Mr. Packer is a Yale graduate and professional journalist.  Born in 1960, his parents were Stanford University academics. According to Mr. Packer, all was well until 1978 when high inflation, gas prices, and unemployment beset America.   Coincidentally, three reform bills introduced in Congress that year were defeated despite “strong public support.”  It is difficult to imagine that these events devastated Mr. Packer, who was 18 years old at the time, to this level of despondency.  His epiphany may have had more to do with the President, the hapless Jimmy Carter, than the state of American society.

The article subjects the reader to a “woe is me” rant, where the world would be perfect if everyone just agreed with Mr. Packer.  As long as the Brookings Institute had sole possession of the podium, intellectual integrity was assured.  Ruination came when the Heritage Foundation and American Enterprise Institute gave conservatives a voice in the political process.
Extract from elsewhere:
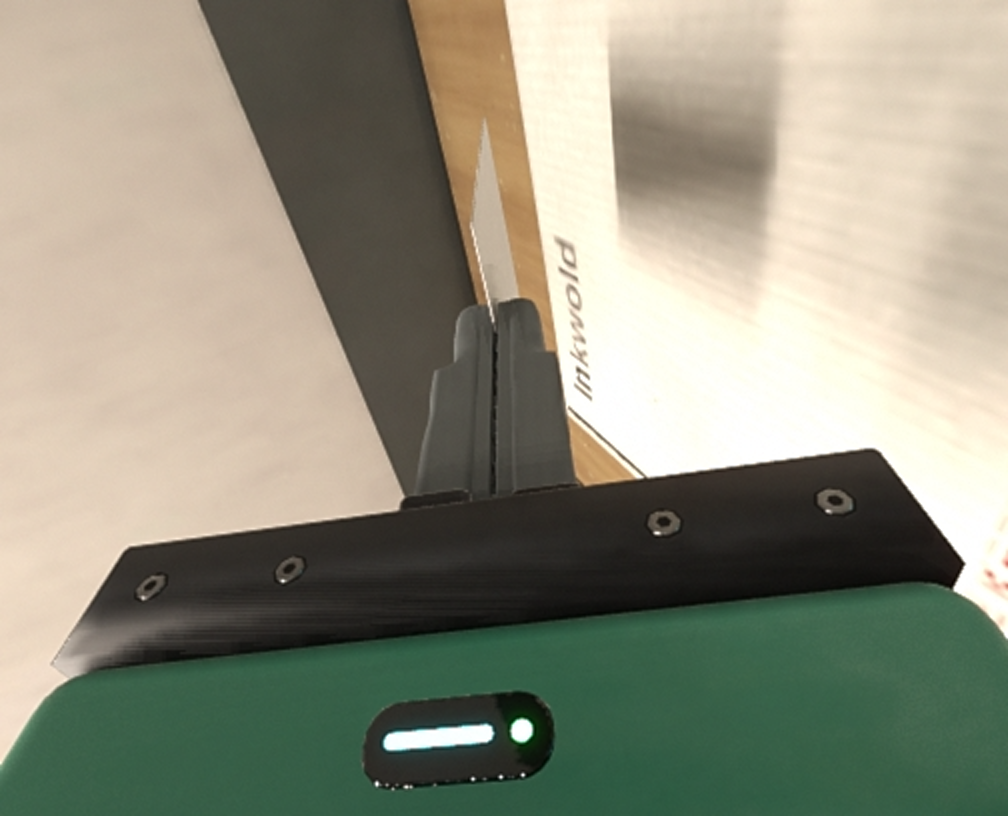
No diatribe would be complete without a class warfare discussion. He laments the erosion of the middle class but fails to acknowledge that much of this is due to entitlement programs which have bred dependence and and shackled the taxpayer with extraordinary levels of debt which eventually will have to be paid.  One must ask the question:  In the progressive’s view is there such a concept as an unnecessary social program, even if it is fails to achieve the promised results and is so poorly administrated that it threatens to bankrupt the country?   Omitted in the discussion is one of the most profound impediments to middle class sustainability: the proliferation of single parent families and the adverse economic impact on standard of living.

The concept of the broken American dream or contract is easy to manipulate and a technique often used by liberal writers to justify their arguments.  In the extreme any circumstance other than perfection could qualify for inclusion and examples usually lay blame on the system rather than the individual.  If a child with multiple siblings is raised by an uneducated single mother, who is to blame if this translates into another broken American dream?  

Dashed American dreams go both ways.  Prior to the watershed year of 1978 a good friend, who is now a practicing attorney, had ambitions about training to be a physician.  He attended UCLA, received excellent grades in premed, and scored well on the MCAT examinations.  Despite his qualifications, he was not accepted to medical school because of a quota system.  His contract was just as broken as the intercity child who fails to finish high school.        

When reading this article, one has the impression the author secretly realizes his view of the world and how to solve its problems are untenable.  Packer and others like him want to believe the New Deal, the Great Society, and the Obama agenda will secure a perfect society; it is unbearable to admit the promise of socialism is a hollow one and unsustainable over long periods of time.  Contrary to Mr. Packer’s naive account, there were no less problems prior to 1978.  The difference is most of us dealt with them individually rather than relying on government agencies and wide eyed Pollyannas who averred with enough money and regulations Utopia was at hand.